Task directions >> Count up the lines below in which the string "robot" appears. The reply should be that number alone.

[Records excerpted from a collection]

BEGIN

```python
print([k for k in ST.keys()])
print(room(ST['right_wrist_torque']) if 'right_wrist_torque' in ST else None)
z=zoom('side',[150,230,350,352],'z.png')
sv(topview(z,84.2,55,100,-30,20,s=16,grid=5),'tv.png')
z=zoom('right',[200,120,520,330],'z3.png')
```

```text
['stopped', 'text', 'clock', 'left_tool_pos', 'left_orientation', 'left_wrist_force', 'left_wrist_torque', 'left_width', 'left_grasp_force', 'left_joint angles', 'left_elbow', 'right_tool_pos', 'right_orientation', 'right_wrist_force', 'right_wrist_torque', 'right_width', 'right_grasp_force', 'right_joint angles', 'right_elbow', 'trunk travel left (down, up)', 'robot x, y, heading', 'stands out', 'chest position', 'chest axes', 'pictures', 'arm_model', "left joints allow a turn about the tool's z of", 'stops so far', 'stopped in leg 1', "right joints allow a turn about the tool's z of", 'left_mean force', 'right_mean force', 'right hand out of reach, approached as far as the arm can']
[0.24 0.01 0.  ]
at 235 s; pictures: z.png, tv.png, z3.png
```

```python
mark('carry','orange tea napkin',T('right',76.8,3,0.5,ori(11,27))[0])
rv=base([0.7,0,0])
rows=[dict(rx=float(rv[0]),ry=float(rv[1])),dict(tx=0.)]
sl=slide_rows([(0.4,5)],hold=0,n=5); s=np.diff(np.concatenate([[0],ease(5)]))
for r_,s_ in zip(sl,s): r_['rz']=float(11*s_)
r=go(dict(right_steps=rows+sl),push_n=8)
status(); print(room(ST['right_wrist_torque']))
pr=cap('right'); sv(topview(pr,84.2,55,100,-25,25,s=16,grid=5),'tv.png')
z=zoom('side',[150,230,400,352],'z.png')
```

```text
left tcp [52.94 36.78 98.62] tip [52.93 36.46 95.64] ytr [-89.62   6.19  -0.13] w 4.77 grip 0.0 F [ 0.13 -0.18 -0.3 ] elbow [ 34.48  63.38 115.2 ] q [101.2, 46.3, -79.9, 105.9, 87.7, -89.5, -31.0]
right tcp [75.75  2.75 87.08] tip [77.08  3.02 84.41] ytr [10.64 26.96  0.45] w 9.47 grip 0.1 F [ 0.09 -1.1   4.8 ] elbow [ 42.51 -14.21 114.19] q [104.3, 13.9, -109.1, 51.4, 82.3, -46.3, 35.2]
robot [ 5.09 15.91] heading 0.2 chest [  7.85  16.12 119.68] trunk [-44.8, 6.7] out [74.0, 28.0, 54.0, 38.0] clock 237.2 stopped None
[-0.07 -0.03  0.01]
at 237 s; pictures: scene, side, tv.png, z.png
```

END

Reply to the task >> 2